The statement was still on MIT’s website as of March 3, according to cached data. The exact date when it was removed from MIT’s website is unclear.

MIT hasn’t responded to a request for comment from Campus Reform.

[RELATED: ‘Dirty Jew.’ ‘Monster.’ ‘Colonizer.’– Jewish students share anti-Semitic campus encounters before Congress]

Rep. Virginia Foxx (R-NC), referring to the statement, accused MIT in her letter on March 8 of failing to “condemn anti-Israel campus groups’ endorsement of Hamas’ terrorism against Israel, and referenced an Oct. 8 campus statement by pro-Palestinian groups on campus.

MIT placed the Coalition Against Apartheid, which signed the statement, on suspension Feb. 13 after it held an unauthorized demonstration.

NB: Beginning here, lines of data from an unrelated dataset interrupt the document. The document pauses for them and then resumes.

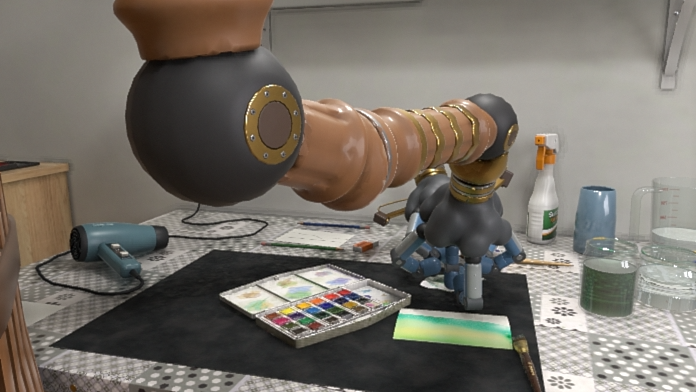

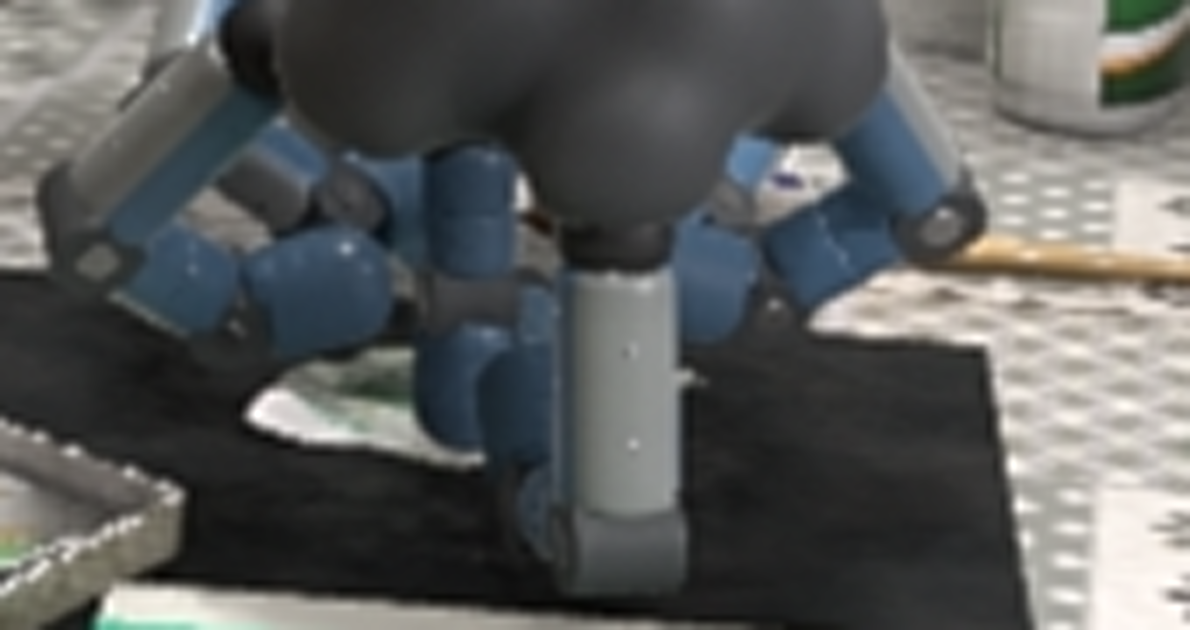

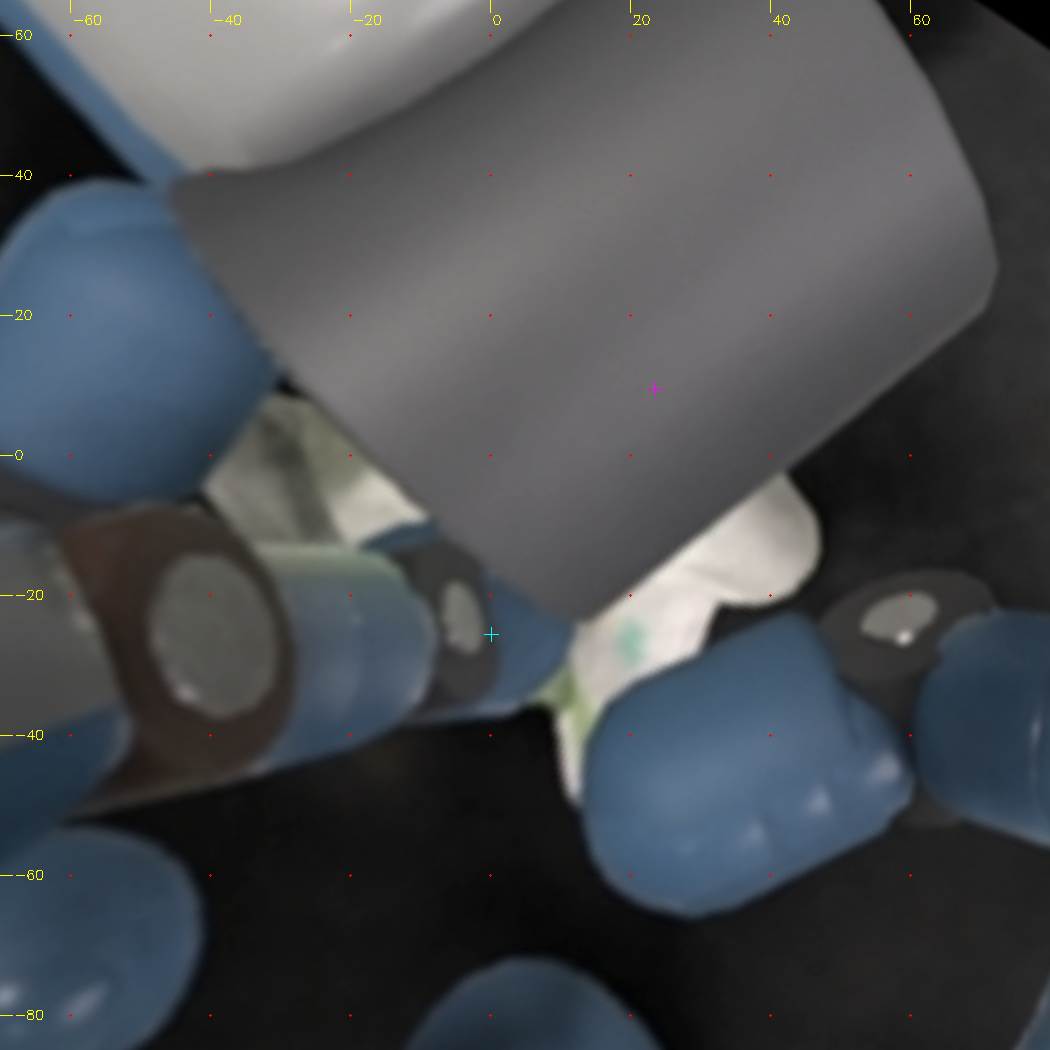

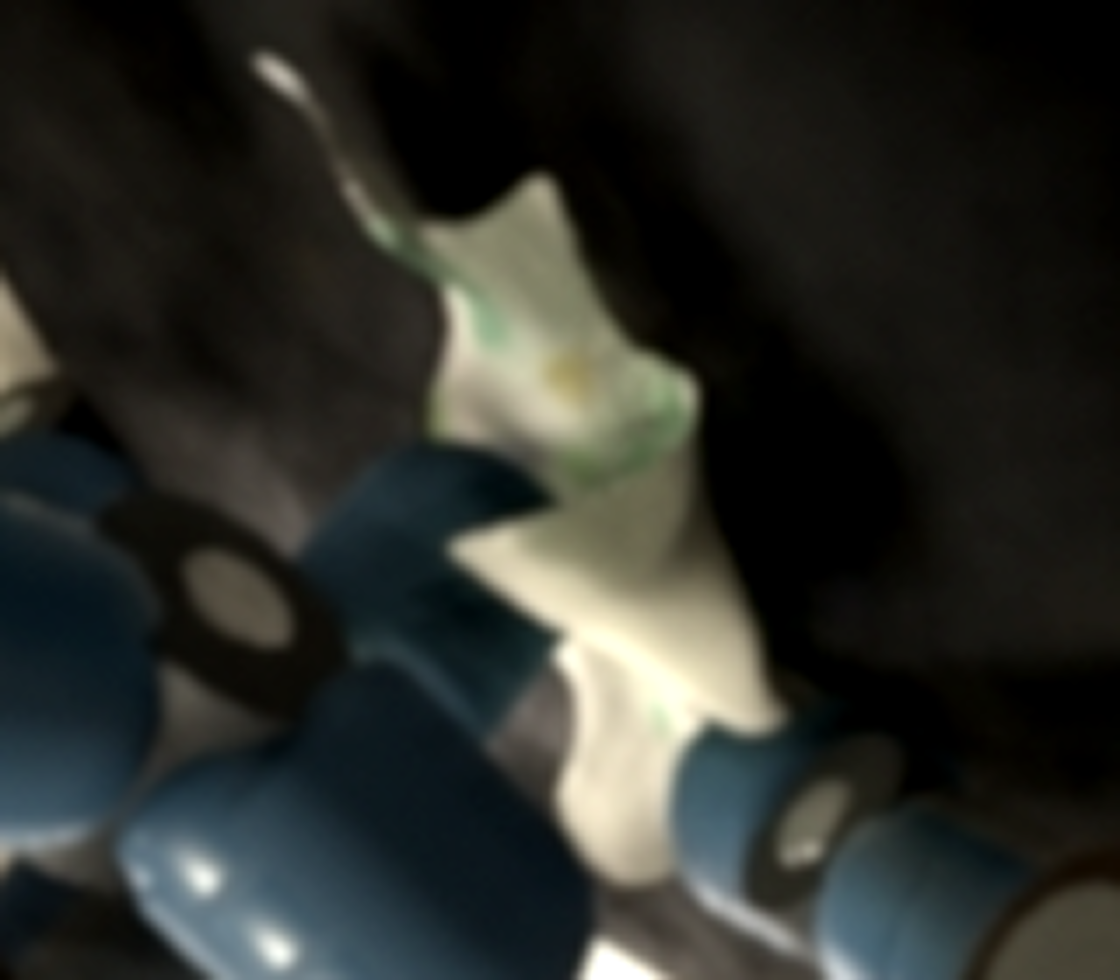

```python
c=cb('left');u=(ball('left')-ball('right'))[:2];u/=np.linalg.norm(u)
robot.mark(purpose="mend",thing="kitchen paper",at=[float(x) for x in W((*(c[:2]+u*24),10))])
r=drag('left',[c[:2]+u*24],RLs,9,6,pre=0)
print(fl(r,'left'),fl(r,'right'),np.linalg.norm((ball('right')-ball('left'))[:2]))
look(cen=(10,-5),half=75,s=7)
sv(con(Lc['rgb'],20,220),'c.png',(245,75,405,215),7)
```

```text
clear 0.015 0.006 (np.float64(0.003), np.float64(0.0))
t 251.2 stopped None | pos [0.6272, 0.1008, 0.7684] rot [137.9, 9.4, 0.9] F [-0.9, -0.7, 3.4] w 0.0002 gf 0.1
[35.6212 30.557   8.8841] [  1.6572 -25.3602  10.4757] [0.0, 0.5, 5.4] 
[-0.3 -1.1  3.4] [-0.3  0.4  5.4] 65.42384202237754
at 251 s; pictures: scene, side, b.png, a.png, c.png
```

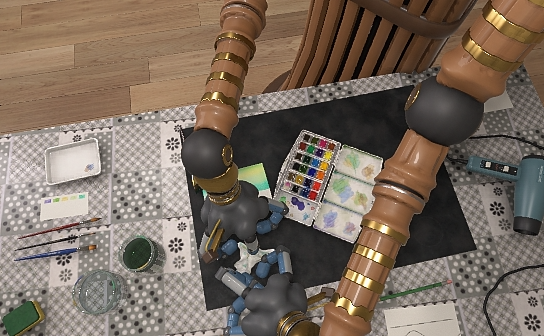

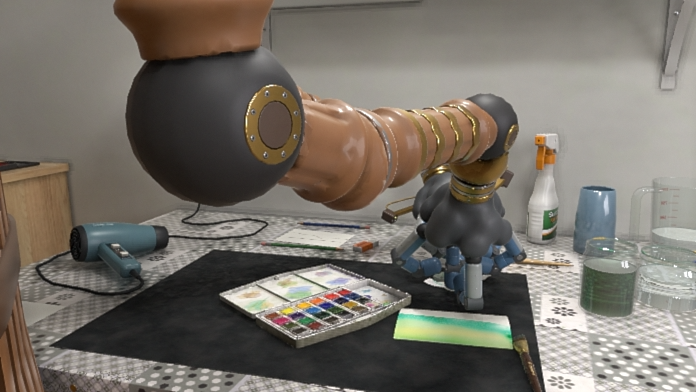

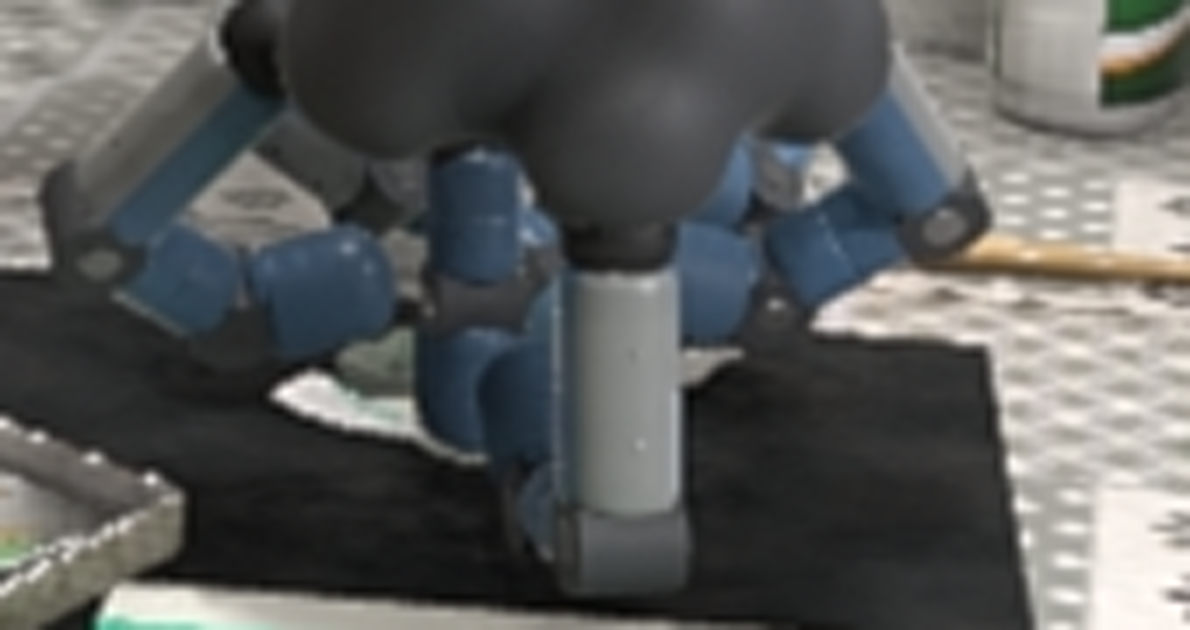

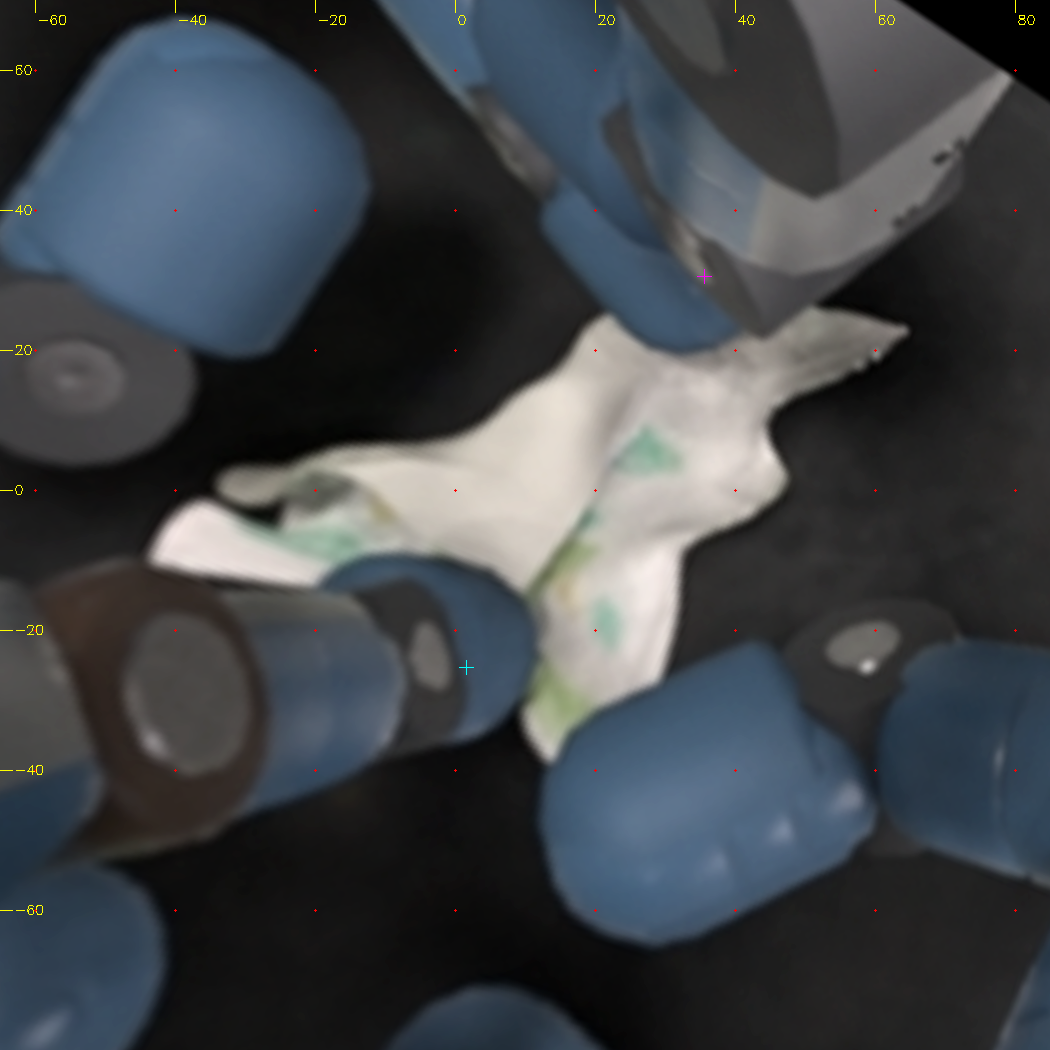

An MIT told Campus Reform: “The post appeared on a student organization’s website. The entire site – including the page referenced – was de-activated as part of an interim suspension of the student group that had maintained it.” The spokesperson didn’t address why it was deleted around the time that the House committee asked for documents regarding MIT’s response to anti-Semitism on campus.